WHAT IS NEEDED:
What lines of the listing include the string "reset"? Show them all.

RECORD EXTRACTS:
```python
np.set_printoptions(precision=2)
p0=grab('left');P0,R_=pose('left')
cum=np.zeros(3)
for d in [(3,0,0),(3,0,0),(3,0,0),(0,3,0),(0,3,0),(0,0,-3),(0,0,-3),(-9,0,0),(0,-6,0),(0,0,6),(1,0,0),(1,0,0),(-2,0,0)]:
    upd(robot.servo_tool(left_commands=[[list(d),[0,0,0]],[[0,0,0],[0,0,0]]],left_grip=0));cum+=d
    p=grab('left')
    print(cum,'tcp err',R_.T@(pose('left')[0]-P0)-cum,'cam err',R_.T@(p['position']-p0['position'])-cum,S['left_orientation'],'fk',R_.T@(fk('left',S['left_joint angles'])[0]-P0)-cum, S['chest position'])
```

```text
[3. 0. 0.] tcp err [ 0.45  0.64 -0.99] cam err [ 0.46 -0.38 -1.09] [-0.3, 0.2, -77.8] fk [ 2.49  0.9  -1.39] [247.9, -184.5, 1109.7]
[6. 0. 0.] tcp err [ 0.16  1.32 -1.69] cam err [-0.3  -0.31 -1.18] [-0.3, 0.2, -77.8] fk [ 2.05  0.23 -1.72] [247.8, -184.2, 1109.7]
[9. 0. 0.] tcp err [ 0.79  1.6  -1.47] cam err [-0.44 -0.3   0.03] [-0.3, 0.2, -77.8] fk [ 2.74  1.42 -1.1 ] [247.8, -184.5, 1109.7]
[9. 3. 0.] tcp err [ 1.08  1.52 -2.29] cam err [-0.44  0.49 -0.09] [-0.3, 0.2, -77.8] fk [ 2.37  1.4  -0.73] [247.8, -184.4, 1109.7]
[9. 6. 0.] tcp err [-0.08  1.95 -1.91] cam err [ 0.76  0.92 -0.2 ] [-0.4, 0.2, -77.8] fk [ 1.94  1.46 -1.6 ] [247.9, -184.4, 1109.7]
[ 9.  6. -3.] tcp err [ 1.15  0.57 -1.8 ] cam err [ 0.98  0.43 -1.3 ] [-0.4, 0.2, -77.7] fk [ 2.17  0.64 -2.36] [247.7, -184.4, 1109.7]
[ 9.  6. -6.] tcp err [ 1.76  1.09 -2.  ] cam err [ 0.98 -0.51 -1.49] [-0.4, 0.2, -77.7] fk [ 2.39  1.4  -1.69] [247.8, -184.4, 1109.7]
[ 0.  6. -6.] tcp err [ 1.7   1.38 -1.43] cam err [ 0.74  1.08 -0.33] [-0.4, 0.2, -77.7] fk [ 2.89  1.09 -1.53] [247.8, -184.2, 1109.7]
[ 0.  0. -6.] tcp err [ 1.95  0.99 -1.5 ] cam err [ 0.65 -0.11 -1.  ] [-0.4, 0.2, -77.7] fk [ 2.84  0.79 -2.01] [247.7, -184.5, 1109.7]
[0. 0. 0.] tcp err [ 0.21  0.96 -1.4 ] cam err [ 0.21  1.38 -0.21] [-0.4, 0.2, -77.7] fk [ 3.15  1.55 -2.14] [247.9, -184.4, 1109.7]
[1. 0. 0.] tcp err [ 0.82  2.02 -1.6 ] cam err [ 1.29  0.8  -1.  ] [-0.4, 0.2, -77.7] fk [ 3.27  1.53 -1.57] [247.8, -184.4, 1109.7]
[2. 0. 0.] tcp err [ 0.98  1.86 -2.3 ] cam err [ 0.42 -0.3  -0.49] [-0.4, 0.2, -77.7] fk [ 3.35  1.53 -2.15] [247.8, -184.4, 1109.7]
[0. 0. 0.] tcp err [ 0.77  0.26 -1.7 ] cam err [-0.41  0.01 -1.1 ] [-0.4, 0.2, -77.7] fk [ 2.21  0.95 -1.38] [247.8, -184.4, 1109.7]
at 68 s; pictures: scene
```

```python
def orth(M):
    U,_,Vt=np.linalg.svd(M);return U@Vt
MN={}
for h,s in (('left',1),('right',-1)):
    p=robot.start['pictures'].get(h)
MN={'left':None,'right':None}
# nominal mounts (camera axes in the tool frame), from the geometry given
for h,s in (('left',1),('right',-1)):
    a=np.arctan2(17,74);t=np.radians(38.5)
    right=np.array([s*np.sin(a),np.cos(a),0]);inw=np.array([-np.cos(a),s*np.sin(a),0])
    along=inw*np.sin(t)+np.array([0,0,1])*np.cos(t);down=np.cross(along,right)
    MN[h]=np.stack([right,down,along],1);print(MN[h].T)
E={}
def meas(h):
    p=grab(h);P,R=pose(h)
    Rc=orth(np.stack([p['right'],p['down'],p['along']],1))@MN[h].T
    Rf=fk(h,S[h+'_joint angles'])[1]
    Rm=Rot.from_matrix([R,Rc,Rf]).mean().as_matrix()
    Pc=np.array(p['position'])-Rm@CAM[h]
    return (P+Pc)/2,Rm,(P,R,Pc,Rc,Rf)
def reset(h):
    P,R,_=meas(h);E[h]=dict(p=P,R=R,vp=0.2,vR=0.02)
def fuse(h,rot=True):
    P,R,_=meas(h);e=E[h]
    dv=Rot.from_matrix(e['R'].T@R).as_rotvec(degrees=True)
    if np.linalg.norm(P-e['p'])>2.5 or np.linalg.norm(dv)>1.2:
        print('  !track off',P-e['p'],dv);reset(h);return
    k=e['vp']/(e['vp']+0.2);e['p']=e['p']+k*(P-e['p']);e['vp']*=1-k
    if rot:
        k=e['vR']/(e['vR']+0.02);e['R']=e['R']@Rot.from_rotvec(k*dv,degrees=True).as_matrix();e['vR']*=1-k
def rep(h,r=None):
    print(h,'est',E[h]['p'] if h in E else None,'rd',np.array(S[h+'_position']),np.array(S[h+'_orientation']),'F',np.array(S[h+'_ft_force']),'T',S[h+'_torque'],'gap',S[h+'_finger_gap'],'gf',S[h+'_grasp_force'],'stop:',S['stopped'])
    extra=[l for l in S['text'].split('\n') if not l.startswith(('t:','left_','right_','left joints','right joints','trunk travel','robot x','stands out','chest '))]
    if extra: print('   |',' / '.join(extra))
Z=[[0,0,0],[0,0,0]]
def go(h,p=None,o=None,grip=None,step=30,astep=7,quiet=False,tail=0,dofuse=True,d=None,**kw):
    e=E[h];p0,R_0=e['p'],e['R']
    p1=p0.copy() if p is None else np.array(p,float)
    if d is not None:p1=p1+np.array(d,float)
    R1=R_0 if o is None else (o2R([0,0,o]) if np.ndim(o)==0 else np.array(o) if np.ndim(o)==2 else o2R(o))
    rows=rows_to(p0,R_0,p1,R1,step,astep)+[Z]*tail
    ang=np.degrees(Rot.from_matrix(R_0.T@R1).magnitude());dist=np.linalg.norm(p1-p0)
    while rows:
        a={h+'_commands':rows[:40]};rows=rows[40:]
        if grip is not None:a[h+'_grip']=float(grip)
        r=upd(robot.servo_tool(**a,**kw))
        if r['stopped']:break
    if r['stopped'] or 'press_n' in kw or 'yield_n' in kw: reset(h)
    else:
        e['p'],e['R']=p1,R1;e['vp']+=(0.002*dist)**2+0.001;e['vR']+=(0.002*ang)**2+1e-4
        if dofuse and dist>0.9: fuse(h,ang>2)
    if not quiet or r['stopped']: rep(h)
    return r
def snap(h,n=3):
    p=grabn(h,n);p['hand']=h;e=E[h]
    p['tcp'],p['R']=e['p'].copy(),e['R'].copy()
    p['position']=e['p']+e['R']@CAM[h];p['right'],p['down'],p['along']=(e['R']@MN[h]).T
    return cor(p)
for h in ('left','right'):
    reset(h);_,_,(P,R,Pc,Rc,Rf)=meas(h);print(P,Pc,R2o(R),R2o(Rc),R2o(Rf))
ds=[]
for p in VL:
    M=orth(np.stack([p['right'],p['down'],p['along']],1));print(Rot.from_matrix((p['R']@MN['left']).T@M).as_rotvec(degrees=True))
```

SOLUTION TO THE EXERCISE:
def reset(h):
        print('  !track off',P-e['p'],dv);reset(h);return
    if r['stopped'] or 'press_n' in kw or 'yield_n' in kw: reset(h)
    reset(h);_,_,(P,R,Pc,Rc,Rf)=meas(h);print(P,Pc,R2o(R),R2o(Rc),R2o(Rf))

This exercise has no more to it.